Displacing one gigaton of carbon dioxide emissions means a value of $190 billion dollars. 40 gigatons means 7.6 trillion of potential savings. These trillions in real value can be monetized through a regulatory tool such as Sustainability Credits (SCs)valued at $190 per metric ton of carbon dioxide. SCs can be turned to cash on the books of banks as paid in capital and as cash to be used for future sustainable investments to reduce green house gas emissions.

The ordinary magic of banks means $10 of investment for each dollar of bank capital. Therefore the yearly potential for global replacement of fossil fuels with renewables 1.9 trillion dollars for each gigaton of carbon displaced by renewables and a total of $76 trillion for displacing all carbon emissions yearly.

It is of central importance to value and monetize ecological sustainability. This represents an enormous increase in ecological wealth and reduction of pollution. It is a far more desirable path than a carbon tax.

Displacing carbon dioxide emissions by renewable energy represents a dramatic and essential reduction of polluting externalities and makes profit and ecological economic growth a clear expression of making economic growth express ecological improvement.

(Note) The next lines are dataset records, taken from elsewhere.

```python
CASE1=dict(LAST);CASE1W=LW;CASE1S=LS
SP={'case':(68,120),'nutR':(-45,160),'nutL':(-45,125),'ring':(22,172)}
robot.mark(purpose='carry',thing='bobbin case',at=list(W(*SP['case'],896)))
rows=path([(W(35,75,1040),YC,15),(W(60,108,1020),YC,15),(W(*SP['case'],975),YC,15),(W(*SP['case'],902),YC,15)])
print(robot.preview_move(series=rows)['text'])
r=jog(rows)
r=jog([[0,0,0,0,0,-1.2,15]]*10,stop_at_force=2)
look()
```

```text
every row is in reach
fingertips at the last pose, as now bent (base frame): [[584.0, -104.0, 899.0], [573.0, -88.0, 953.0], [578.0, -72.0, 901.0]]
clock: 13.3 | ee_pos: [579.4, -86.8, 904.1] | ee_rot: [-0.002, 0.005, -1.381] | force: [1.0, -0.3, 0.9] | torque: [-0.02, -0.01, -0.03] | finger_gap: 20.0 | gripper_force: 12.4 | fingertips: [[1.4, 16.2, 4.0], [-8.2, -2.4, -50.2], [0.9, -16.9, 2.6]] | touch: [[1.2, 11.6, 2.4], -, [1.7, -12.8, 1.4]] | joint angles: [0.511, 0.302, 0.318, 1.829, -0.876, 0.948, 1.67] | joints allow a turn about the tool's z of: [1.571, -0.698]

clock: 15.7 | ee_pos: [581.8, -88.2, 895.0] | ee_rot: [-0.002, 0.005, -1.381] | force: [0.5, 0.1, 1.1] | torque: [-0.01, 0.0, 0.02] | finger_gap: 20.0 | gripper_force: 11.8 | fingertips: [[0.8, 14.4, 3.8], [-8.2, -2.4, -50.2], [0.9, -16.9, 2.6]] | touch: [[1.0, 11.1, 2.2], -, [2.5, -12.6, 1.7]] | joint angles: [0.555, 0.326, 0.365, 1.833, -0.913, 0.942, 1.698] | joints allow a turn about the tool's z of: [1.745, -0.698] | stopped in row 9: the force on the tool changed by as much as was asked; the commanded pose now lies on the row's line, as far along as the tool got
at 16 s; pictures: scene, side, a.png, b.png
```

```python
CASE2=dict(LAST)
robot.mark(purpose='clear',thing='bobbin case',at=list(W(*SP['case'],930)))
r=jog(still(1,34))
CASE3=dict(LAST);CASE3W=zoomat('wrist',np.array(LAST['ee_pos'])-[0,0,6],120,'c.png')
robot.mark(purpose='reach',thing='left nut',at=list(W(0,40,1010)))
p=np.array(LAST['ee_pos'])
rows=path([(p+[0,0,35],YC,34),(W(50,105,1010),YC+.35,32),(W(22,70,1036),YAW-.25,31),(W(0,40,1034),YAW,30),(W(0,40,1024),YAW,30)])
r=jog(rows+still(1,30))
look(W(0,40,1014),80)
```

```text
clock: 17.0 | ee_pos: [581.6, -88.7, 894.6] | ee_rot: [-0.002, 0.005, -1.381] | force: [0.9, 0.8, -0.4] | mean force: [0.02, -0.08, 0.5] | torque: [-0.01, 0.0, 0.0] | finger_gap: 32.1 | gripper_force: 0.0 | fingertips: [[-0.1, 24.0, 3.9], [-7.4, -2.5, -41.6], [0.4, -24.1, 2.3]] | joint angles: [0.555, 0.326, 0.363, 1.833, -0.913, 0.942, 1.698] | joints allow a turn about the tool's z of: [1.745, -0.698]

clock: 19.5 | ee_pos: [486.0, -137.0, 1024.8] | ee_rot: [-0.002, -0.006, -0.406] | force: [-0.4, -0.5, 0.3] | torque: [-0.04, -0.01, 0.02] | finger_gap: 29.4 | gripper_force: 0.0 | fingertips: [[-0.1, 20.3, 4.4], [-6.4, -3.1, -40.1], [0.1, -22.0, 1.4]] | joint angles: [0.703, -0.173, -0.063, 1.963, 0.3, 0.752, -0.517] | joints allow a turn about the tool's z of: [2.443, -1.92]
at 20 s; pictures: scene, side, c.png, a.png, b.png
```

The pursuit of an ecological future: basic imperatives

The democratic market system when faced with gathering ecological catastrophe will respond vigorously, and by necessity, practice the requisite mixture of limitation, restraint, and focused expansion for economic growth leading to ecological improvement and construction of the material basis of a sustainable civilization.

An ecological growth strategy is designed to respond to the gravity of the global ecological crisis in a swift and timely fashion before our options are foreclosed by irreversible consequences. It is crucial for us to understand that continuing to subject the ecosphere to unremitting pollution and habitat destruction will lead to dramatic and non-linear change as the ecosphere, responding to changes on a geologic and planetary scale, finds a new equilibrium, one that is decidedly unfriendly to human civilization. It’s time to embrace and to pursue an ecological growth future.

References

Seabrook Station Nucear Power Plant. Reuters 2024. 2024.

Cost of Carbon Dioxide Pollution U.S. EPA. 2023.

Sustainable Ecological Value: The New Weath of Nations. Roy Morrison, 2023. Wall Street International Magazine.

Understanding the longevity of New Hampshire’s Merrimack Station. New Hampshire Business Review. Scott Merrill and Jill Patel. Granite State News Collaborative 2023.